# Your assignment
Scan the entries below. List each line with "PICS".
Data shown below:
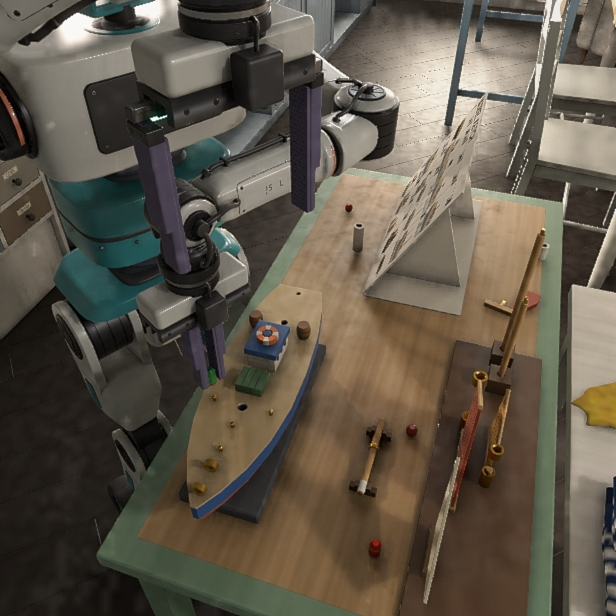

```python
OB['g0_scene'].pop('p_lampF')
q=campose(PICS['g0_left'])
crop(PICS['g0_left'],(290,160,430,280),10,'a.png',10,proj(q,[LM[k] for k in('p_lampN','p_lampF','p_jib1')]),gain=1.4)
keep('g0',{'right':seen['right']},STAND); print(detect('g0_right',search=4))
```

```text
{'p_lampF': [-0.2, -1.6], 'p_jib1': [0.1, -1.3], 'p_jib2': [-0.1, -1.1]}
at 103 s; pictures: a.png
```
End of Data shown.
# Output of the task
q=campose(PICS['g0_left'])
crop(PICS['g0_left'],(290,160,430,280),10,'a.png',10,proj(q,[LM[k] for k in('p_lampN','p_lampF','p_jib1')]),gain=1.4)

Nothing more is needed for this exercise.